DevOps is a much used term, but it seems like everyone you talk to has a different definition of it. Here's my own interpretation:
DevOps is a series of processes designed to reduce the time between development and deployment. By reducing this lead time, development teams can gather feedback more quickly and iterate their solution, delivering value based on real data and customer feedback.
Viewed through this lens, DevOps is a key component in realizing the true value of Agile Development. As The Agile Manifesto states: "Our highest priority is to satisfy the customer through early and continuous delivery of valuable software. Welcome changing requirements, even late in development. Agile processes harness change for the customer's competitive advantage."
So, reducing the time spent getting features out into the wild is key. In practice, that means less time spent in testing and deployment. To do that, the practice of DevOps has evolved a lot of tools that automate and simplify deployment:
- Identical development, staging, and prod environments;
- Version control based management and deployment for all production artifacts;
- Automated environment management;
- Automated tools for testing and analysing code;
- Proactive monitoring.
And lots of other things besides.
The transition that IT has made to virtualisation and Cloud technologies over the last decade facilitates a lot of this, and literally enables computing resources to be represented in code or configuration, which means that they can be version controlled; an absolutely key benefit.
There are fantastic tools available which facilitate a lot of this stuff - things like Ansible, Chef, and Puppet, or PaaS providers like Acquia who provide a lot of this functionality in a service based model - but the principles are what is important.
What does that look like in a digital development cycle?
There's not a lot of value to the customer in those middle steps, and they can easily suck up a lot of time and effort, crippling your organisation's ability to Get Things Done.
By reducing the time and effort in test, deploy, and support & scale, we can begin to get key data and feedback very quickly after code is written. Automating those tasks that are best automated significantly shortens the feedback loop. Over time, that practice lends itself well to smaller and more frequent releases, with each release influenced by feedback about the last.
When something has a lot of momentum, a small adjustment to its course can have a big impact. But if something is moving slowly, then no matter how hard you push you can't have a lot of effect on its trajectory.
That said, there can be a lot of value to the organisation in those middle steps, and ensuring they work well can improve velocity and efficacy, freeing up effort and time to concentrate on higher order tasks. There's a lot of work that needs to happen in that yellow box that helps the whole organisation remain functional. Ignoring "stability, security, scalability, manageability, operability, continuity, and all those other beautiful 'itties'" - non functional requirements - leads to technical debt.
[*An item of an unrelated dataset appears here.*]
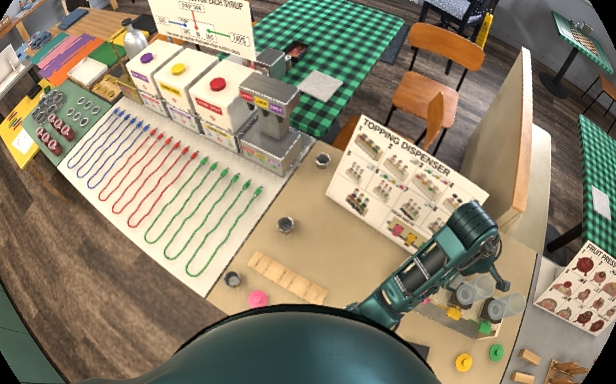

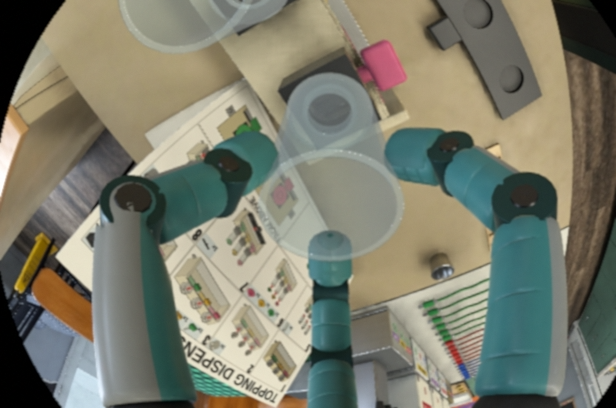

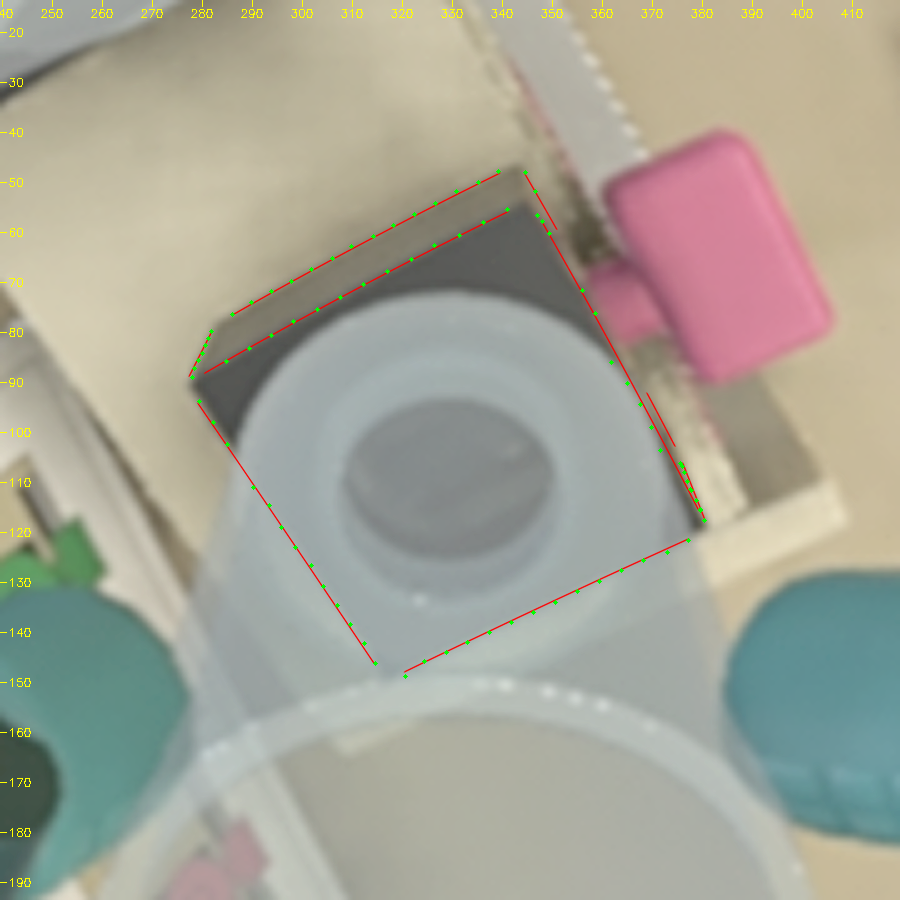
Too much technical debt, and your total time spent not delivering value climbs enormously as you begin to spend longer or longer working to undo what you've done. Don't shortcut your process to get features in front of your customers. Setting aside a little time for improvement is just as, if not more, important than achieving your work on any given day.
Show me the data
It's important to approach any fashionable term in IT with some healthy skepticism. You don't want to jump on a bandwagon whose wheels are about to fall off.
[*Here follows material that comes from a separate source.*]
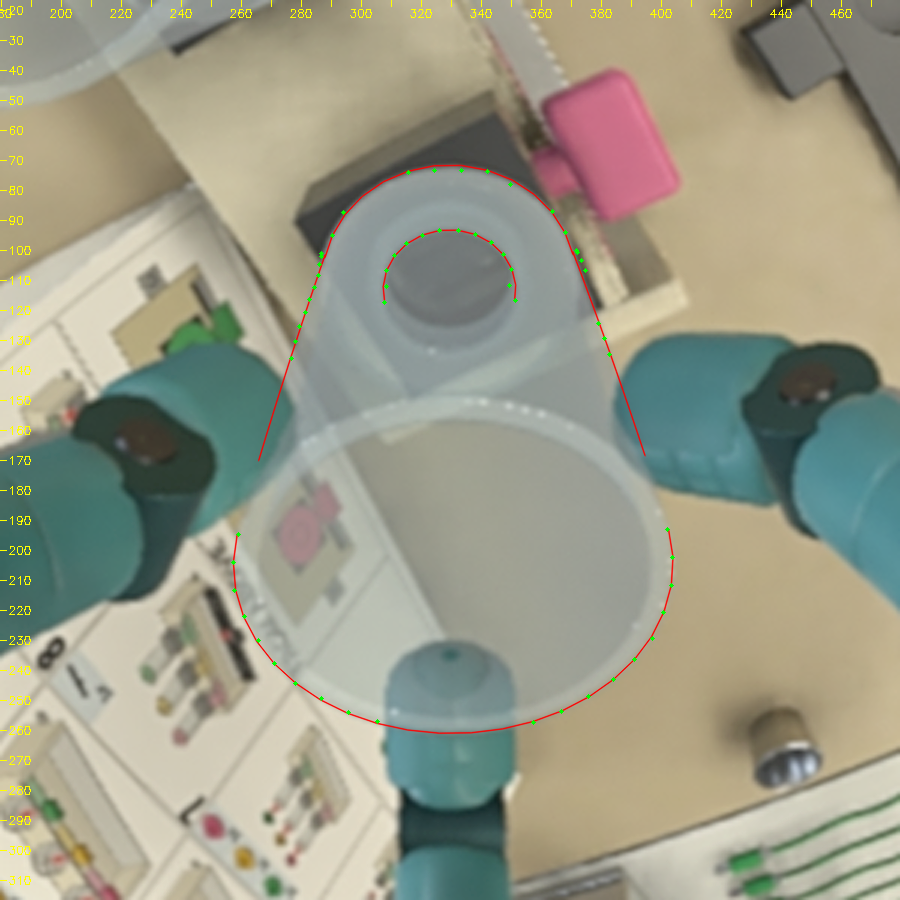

Consider this table from the appendix of Gene Kim's excellent The Phoenix Project, based on research from Puppet Labs.
Company | Deploy Frequency | Deploy Lead Time | Reliability | Customer Responsiveness |
---|---|---|---|---|
Amazon | 23,000 / day | minutes | high | high |
5,500 / day | minutes | high | high | |
Netflix | 500 / day | minutes | high | high |
1 / day | hours | high | high | |
3 / week | hours | high | high | |
Typical enterprise | Once every 9 months | hours | low/medium | low/medium |
The likes of Amazon, Google, and Facebook run at scales almost beyond comprehension, yet achieve incredible reliability and maintain a steady stream of new features and updates. By maintaining this velocity, they can be very responsive, and are building some of the most valuable companies in the world as a result. None of this would be achievable, and certainly not sustainable, without the kinds of robust processes, attitudes, and automation that DevOps encapsulates.
Puppet Labs runs a yearly report on the state of DevOps. Their 2014 report suggests "Companies with high-performing IT organizations are twice as likely to exceed their profitability, market share and productivity goals." You could argue that companies with functional IT departments are probably pretty functional in all areas - but isn't that kind of the point? IT and Digital are not departments - they are strategic capabilities. DevOps codifies and formalises a lot of the practices of high-performing teams in a framework that is accessible and approachable.
So in short - DevOps is real, and DevOps is good. In a follow up post I'll write about how these principles apply to a Drupal context.